Nelle stanze non ci sono nè radio nè televisori.
L'elettricità viene usata raramente, ma le deboli luci di un registratore di cassa e di un computer dietro la reception rompono l'incanto.
Mi cambio indossando una "yukata" di cotone (un Kimono estivo) e dei "geta" (sandali di legno) che, come quasi tutte le calzature fornite dagli alberghi giapponesi, sono decisamente troppo piccole e quindi mi obbligano a camminare zoppicando.
Dopo un paio di passi incerti verso la vasca, la voglia di comodità vince sulla tradizione: decido di cambiare i sandali con scarpe di gomma da piscina, come hanno fatto tutti gli altri.
Il rituale del bagno in comune (come in qualsiasi situazione dove ci si trova nudi di fronte a degli estranei) è una di quelle circostanze in cui può essere utile conoscere alcune regole.
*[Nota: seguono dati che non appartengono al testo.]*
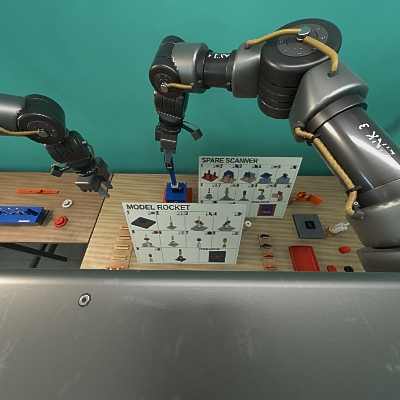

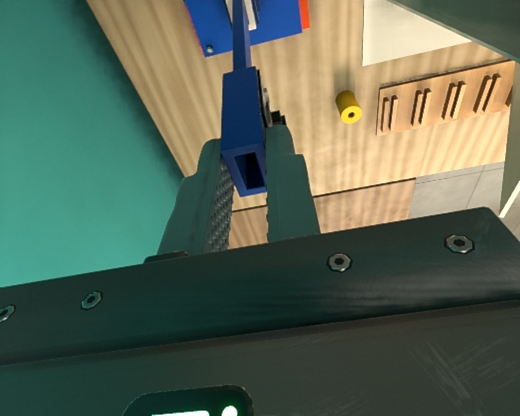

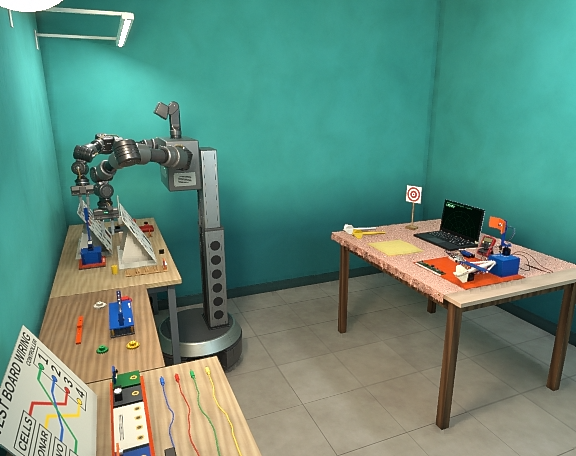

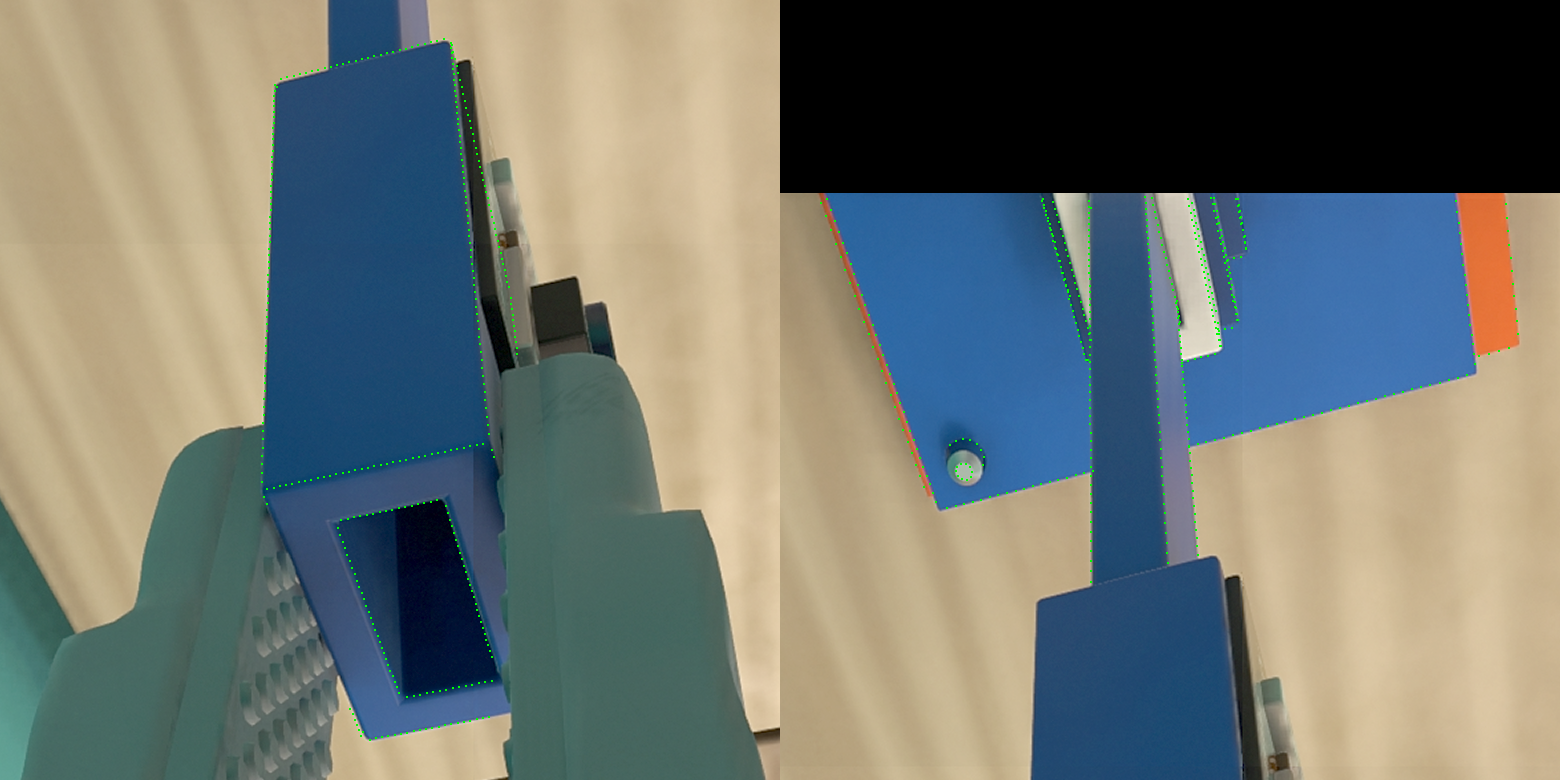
In questi frangenti le abitudini occidentali lasciano perplessi i giapponesi, che non si sognerebbero mai di entrare in una vasca piena di acqua sporca e di pelle morta.
Prima ci si lava fuori, sciacquandosi sotto una doccia o sotto lo scroscio di un secchio di legno, poi si pulisce ogni parte del corpo sfregandosi con una spugna.
Solo a quel punto ci si può immergere nella piscina.
Mentre fa buio e si accendono le lanterne resto seduto a osservare l'acqua che precipita da una rupe alta venti metri.
Tonificato e con ogni poro aperto torno in albergo percorrendo il ponte di legno che attraversa il fiume.
Per cena ci si ritrova nella sala principale.
Una cinquantina di ospiti siedono a dei tavoli bassi dove vengono serviti cibi di stagione, funghi matsutake, pesce alla griglia e una ricca zuppa autunnale di miso presentata su vassoi di lacca.
Verso le nove cala il silenzio.
Tutti a letto.
In alcune località il bagno nelle terme è un'attrazione secondaria.
Tamagawa è una sorta di paese delle meraviglie geotermico, con piscine di fango caldo e bocche che eruttano vapori acri.
I visitatori si sdraiano sul terreno caldo per curare le malattie artritiche e reumatiche: avvolti in lenzuoli dalla testa ai piedi, sembrano bruchi dai colori vivaci in un campo profughi su Marte.
Un uomo cuoce una patata dolce e una zucca calando un sacchetto in una fossa da cui esce del vapore.
Quest'aria mi fa venire mal di testa e i miei vestiti puzzano di zolfo anche molte ore dopo.